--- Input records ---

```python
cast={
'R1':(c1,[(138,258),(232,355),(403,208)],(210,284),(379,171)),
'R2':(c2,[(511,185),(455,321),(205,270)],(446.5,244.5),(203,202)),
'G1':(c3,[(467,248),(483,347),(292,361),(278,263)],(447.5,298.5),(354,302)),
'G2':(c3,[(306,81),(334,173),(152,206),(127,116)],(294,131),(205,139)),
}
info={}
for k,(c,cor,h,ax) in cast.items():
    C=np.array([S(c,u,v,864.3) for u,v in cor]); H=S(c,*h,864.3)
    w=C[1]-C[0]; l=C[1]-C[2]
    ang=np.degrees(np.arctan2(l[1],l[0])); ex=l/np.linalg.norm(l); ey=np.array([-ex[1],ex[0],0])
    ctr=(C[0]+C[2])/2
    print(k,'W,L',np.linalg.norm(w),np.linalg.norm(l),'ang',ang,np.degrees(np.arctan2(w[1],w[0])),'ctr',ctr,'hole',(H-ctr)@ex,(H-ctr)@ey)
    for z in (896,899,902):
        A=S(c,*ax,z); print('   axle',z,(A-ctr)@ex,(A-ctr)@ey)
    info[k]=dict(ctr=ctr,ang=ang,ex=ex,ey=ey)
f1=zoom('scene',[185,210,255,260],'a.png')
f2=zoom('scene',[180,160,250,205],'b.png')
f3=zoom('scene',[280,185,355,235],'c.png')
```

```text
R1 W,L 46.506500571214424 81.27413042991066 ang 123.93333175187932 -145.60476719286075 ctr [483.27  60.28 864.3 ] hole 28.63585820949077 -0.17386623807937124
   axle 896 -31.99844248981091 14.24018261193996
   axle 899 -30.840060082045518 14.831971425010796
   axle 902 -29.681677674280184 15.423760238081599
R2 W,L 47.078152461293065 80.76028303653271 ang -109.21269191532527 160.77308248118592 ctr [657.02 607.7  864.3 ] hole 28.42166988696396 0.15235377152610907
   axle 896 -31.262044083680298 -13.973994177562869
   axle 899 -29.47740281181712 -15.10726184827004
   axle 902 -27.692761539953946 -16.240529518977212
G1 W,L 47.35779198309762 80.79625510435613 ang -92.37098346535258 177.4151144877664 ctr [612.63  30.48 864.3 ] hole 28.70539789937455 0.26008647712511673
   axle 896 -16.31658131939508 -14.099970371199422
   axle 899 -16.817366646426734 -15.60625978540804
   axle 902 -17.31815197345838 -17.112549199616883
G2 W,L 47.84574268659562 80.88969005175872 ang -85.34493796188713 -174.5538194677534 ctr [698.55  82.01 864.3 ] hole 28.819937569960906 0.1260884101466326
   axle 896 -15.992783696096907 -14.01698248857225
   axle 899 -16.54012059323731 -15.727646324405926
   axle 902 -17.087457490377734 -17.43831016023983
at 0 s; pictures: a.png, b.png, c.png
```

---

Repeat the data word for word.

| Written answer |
```python
cast={
'R1':(c1,[(138,258),(232,355),(403,208)],(210,284),(379,171)),
'R2':(c2,[(511,185),(455,321),(205,270)],(446.5,244.5),(203,202)),
'G1':(c3,[(467,248),(483,347),(292,361),(278,263)],(447.5,298.5),(354,302)),
'G2':(c3,[(306,81),(334,173),(152,206),(127,116)],(294,131),(205,139)),
}
info={}
for k,(c,cor,h,ax) in cast.items():
    C=np.array([S(c,u,v,864.3) for u,v in cor]); H=S(c,*h,864.3)
    w=C[1]-C[0]; l=C[1]-C[2]
    ang=np.degrees(np.arctan2(l[1],l[0])); ex=l/np.linalg.norm(l); ey=np.array([-ex[1],ex[0],0])
    ctr=(C[0]+C[2])/2
    print(k,'W,L',np.linalg.norm(w),np.linalg.norm(l),'ang',ang,np.degrees(np.arctan2(w[1],w[0])),'ctr',ctr,'hole',(H-ctr)@ex,(H-ctr)@ey)
    for z in (896,899,902):
        A=S(c,*ax,z); print('   axle',z,(A-ctr)@ex,(A-ctr)@ey)
    info[k]=dict(ctr=ctr,ang=ang,ex=ex,ey=ey)
f1=zoom('scene',[185,210,255,260],'a.png')
f2=zoom('scene',[180,160,250,205],'b.png')
f3=zoom('scene',[280,185,355,235],'c.png')
```

```text
R1 W,L 46.506500571214424 81.27413042991066 ang 123.93333175187932 -145.60476719286075 ctr [483.27  60.28 864.3 ] hole 28.63585820949077 -0.17386623807937124
   axle 896 -31.99844248981091 14.24018261193996
   axle 899 -30.840060082045518 14.831971425010796
   axle 902 -29.681677674280184 15.423760238081599
R2 W,L 47.078152461293065 80.76028303653271 ang -109.21269191532527 160.77308248118592 ctr [657.02 607.7  864.3 ] hole 28.42166988696396 0.15235377152610907
   axle 896 -31.262044083680298 -13.973994177562869
   axle 899 -29.47740281181712 -15.10726184827004
   axle 902 -27.692761539953946 -16.240529518977212
G1 W,L 47.35779198309762 80.79625510435613 ang -92.37098346535258 177.4151144877664 ctr [612.63  30.48 864.3 ] hole 28.70539789937455 0.26008647712511673
   axle 896 -16.31658131939508 -14.099970371199422
   axle 899 -16.817366646426734 -15.60625978540804
   axle 902 -17.31815197345838 -17.112549199616883
G2 W,L 47.84574268659562 80.88969005175872 ang -85.34493796188713 -174.5538194677534 ctr [698.55  82.01 864.3 ] hole 28.819937569960906 0.1260884101466326
   axle 896 -15.992783696096907 -14.01698248857225
   axle 899 -16.54012059323731 -15.727646324405926
   axle 902 -17.087457490377734 -17.43831016023983
at 0 s; pictures: a.png, b.png, c.png
```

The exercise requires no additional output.